Se détachent d’emblée deux figures de femmes puissantes, comme pourrait les appeler Marie N’Diaye ; les deux sœurs aînées, Samira et Leila. Âgées au moment de l’enquête d’une quarantaine d’années, l’une est cadre de santé, l’autre chargée de projet en Mission locale : si elles habitent le livre, et les discours de chacun.e des membres de la fratrie, c’est que non seulement elles ont « réussi », mais qu’elles ont porté à bout de bras les frères et sœurs, assurant les tâches domestiques, supervisant la scolarité, travaillant pour acheter fournitures et livres, dispensant, tout au long des trajectoires parfois heurtées des un.e.s et des autres, ressources matérielles et psychologiques. Ce travail de soutien est aussi surveillance étroite des conversations sur les réseaux sociaux, rappels à l’ordre et remises au pas, notamment au moment des attentats.

Chaque individu est alors un cas unique, et pourtant parfaitement explicable, dans sa complexité même.

Stéphane Beaud le précise à plusieurs reprises, cette famille ordinaire n’est pas représentative, et est bien particulière. Certes, si on rapporte ces trajectoires individuelles aux statistiques, l’ascension sociale des enfants d’immigrés ne concerne qu’une minorité – environ 19 % des descendant.e.s d’immigrés maghrébins en situation d’emploi occupent des professions intermédiaires, et 8 % sont cadres supérieurs. Mais d’une part cette minorité bien réelle est occultée par les faits divers et les procès en radicalisation, et d’autre part, le destin des enfants Belhoumi ne peut être compris que par leur insertion dans des logiques sociales, où se croisent les influences des variables « lourdes » que sont par exemple le genre ou la génération, et les effets non moins efficaces de ce qui pourrait sembler plus anecdotique : habiter en lisière du quartier, être scolarisé.e dans telle ou telle école, et bénéficier alors de socialisations diversifiées ou pas, être pris.e sous l’aile de tel.le ou tel.le enseignant.e. Car une famille ordinaire, comme toute famille, n’existe que par la juxtaposition de destins individuels bien particuliers, et l’analyse, en une sorte de zoom progressif, ne cesse de déployer les singularités.

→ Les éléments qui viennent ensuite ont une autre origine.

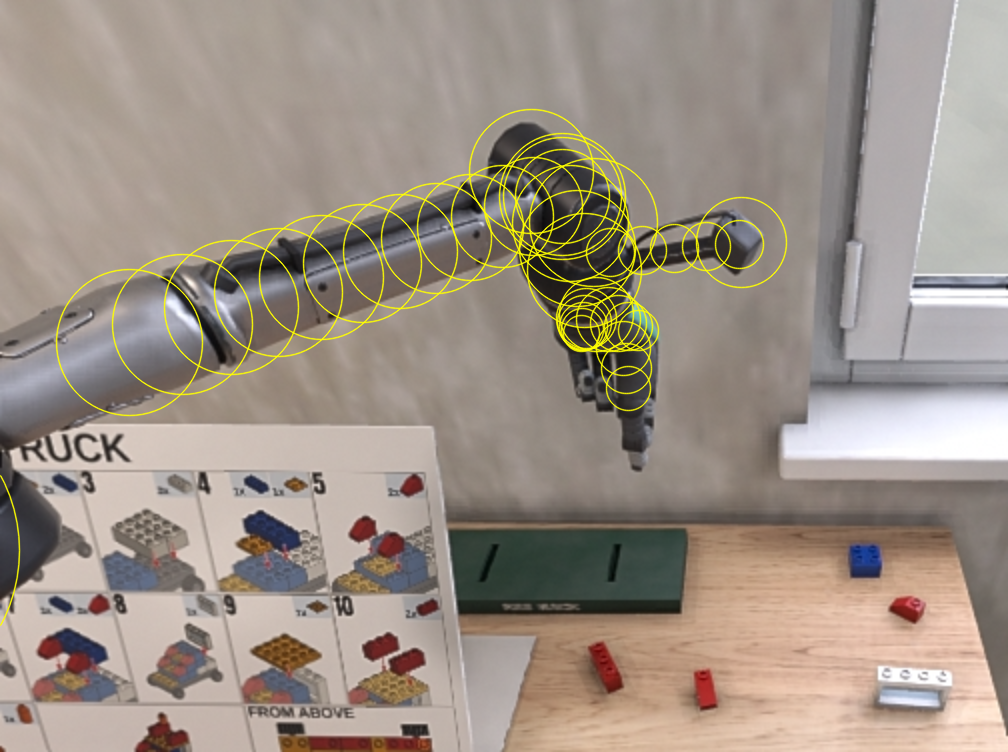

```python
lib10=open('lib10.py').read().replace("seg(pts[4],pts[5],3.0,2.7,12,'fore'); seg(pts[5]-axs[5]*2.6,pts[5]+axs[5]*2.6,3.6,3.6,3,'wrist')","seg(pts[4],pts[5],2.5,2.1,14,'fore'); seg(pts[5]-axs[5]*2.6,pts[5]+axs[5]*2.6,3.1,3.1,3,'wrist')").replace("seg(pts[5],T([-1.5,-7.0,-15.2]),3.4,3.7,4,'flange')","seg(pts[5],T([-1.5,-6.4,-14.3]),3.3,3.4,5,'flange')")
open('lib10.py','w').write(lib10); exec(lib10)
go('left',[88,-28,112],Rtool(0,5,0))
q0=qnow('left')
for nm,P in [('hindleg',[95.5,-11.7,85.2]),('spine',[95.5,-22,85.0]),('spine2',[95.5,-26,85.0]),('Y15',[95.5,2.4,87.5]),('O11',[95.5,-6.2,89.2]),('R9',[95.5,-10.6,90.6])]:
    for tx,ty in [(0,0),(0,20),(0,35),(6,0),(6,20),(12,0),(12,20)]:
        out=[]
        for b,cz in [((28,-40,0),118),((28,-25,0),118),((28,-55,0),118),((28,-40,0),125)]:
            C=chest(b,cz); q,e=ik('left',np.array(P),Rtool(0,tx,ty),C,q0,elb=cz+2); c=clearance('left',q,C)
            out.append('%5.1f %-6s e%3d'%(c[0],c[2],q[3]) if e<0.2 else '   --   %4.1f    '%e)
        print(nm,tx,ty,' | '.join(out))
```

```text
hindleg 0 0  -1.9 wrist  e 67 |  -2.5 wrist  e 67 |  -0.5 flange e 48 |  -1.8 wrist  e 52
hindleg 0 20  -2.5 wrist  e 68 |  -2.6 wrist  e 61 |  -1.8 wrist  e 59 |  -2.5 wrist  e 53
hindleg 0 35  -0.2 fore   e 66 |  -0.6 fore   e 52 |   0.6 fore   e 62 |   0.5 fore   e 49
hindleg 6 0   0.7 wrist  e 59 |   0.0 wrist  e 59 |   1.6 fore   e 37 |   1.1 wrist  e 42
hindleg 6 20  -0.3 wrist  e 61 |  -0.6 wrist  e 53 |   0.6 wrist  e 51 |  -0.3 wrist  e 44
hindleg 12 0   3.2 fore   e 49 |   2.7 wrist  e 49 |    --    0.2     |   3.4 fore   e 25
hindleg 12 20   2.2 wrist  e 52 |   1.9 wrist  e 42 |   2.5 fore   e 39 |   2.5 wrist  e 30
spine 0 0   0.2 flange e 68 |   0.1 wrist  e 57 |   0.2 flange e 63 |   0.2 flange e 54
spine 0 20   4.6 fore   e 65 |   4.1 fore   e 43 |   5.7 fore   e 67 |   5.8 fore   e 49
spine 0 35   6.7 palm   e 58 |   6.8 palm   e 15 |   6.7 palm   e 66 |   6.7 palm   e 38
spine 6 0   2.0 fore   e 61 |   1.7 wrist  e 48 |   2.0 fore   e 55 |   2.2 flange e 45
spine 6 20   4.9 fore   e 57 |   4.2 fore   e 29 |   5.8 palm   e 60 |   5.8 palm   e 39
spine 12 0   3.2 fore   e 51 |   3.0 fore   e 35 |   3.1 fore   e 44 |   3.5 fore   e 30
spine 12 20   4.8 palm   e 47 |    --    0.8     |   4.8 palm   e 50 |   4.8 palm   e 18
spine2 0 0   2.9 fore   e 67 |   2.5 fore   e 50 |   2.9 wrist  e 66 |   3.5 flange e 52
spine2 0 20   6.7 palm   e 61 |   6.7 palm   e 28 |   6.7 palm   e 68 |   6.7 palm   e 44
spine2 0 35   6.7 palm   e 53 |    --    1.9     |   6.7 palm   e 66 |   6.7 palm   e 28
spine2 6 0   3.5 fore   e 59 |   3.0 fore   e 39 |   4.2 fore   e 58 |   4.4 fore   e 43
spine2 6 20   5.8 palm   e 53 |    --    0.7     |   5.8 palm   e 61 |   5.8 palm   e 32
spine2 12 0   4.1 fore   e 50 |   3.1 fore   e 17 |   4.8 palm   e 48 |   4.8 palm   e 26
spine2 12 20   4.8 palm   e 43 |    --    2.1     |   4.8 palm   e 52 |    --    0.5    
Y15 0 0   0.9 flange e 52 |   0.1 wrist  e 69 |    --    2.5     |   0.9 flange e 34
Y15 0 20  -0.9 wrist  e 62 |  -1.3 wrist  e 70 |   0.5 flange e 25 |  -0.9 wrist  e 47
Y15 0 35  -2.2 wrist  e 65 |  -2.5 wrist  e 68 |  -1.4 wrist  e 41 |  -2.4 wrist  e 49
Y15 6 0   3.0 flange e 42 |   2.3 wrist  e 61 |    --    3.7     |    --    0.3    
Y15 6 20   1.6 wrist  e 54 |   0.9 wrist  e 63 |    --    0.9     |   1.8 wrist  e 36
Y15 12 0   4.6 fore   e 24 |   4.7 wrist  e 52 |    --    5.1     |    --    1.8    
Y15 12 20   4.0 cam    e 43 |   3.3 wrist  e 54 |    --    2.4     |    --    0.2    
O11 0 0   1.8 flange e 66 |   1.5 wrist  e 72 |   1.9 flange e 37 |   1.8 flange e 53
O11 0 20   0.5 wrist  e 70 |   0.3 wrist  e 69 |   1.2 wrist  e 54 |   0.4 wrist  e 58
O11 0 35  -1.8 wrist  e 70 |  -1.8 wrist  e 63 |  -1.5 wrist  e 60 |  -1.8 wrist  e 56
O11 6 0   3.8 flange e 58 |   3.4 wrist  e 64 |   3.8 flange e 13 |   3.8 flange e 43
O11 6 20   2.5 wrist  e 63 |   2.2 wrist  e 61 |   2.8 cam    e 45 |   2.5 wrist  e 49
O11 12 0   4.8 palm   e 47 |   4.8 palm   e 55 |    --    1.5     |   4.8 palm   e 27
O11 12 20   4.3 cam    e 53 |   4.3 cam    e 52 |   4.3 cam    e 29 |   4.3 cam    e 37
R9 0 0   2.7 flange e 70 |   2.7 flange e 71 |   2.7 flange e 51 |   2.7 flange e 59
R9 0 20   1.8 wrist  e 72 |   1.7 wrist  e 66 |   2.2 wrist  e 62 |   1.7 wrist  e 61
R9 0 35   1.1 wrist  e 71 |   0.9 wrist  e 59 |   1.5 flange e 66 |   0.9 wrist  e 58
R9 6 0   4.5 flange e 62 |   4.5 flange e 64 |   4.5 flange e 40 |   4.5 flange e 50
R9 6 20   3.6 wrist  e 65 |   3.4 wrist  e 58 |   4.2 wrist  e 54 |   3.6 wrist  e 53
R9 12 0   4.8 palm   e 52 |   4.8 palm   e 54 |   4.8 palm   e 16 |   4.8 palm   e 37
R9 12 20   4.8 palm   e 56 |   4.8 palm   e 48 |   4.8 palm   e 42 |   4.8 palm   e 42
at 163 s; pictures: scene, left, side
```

Les cinq sœurs et les trois frères, ou plutôt les deux sœurs et les trois suivantes, ou encore les deux aînées, la troisième et les deux dernières, ou encore Samira et Leila, chacun et chacune se situe à la croisée de différentes socialisations, dans des contextes qui eux aussi, d’un enfant à l’autre, varient, et qui plus est, se positionne selon sa place dans la fratrie, en réaction ou en imitation. Chaque individu est alors un cas unique, et pourtant parfaitement explicable, dans sa complexité même : ainsi, si les garçons ont moins bien réussi que les filles, c’est parce que se sont combinées de moindres exigences maternelles à leur égard, l’évolution sociale du quartier et ses effets sur les fréquentations des garçons, l’influence du groupe des pairs et les normes de masculinité hégémonique peu compatibles avec la discipline et la bonne volonté scolaire, le stéréotype de « l’arabe », qui, s’il n’épargne certes pas les filles, stigmatise encore bien davantage les garçons. Pour les filles – et notamment les aînées –, l’école (« travailler avec le stylo », selon l’injonction paternelle) était une des seules voies possibles d’émancipation – du quartier, du mariage, de la répartition traditionnelle des rôles. En cela, leurs destins confirment le retard statistique dans la scolarité des garçons d’origine maghrébine, comparée à celle des filles, et leur orientation dans les filières de relégation.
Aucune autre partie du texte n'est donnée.